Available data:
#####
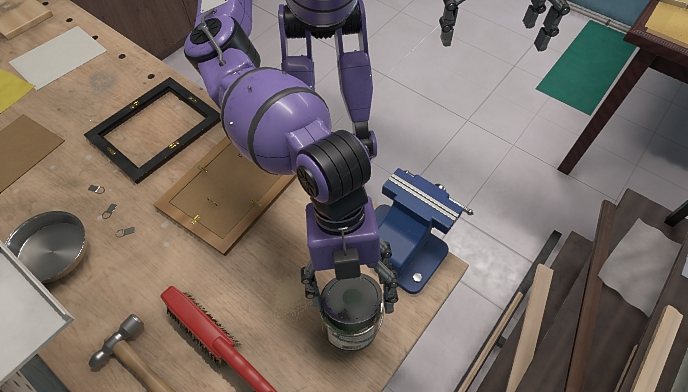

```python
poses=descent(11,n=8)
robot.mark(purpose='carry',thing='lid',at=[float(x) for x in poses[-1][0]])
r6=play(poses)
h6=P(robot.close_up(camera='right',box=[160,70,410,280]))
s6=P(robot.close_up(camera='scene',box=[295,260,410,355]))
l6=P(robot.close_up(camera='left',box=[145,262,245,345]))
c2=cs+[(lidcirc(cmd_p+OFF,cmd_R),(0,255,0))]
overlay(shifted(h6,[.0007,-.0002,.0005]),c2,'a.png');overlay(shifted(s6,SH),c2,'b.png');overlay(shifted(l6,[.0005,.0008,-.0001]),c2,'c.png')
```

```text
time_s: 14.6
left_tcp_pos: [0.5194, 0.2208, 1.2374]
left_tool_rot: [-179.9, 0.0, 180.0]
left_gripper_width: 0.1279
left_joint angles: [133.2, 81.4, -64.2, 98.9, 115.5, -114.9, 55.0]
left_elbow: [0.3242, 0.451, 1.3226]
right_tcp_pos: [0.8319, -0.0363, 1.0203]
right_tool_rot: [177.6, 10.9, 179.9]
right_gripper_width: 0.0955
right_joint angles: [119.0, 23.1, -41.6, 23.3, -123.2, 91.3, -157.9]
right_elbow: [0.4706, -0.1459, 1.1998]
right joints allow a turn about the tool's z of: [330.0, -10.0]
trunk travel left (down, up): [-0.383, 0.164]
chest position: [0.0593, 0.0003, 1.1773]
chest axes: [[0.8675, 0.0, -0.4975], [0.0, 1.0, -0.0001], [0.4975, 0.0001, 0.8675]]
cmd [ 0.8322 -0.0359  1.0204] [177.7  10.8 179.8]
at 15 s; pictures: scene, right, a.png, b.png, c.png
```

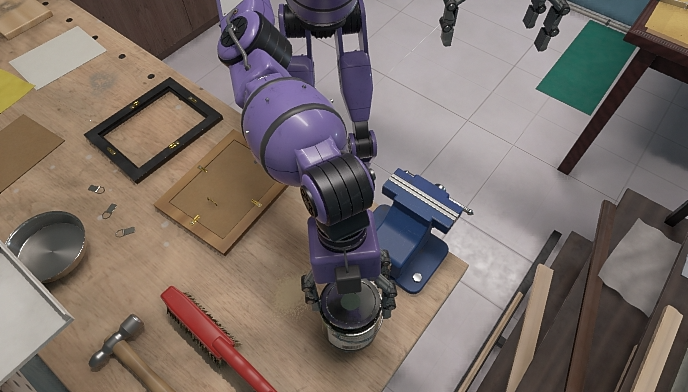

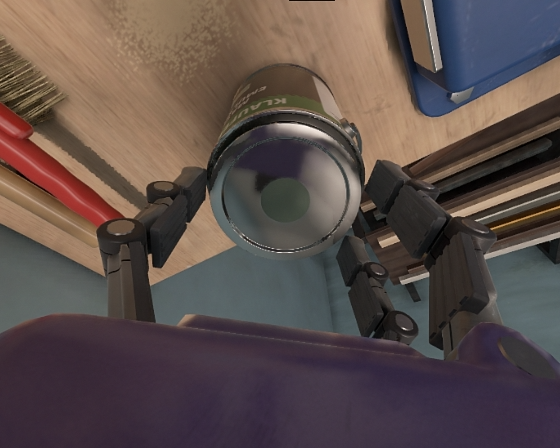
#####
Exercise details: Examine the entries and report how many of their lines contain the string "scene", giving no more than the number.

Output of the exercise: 2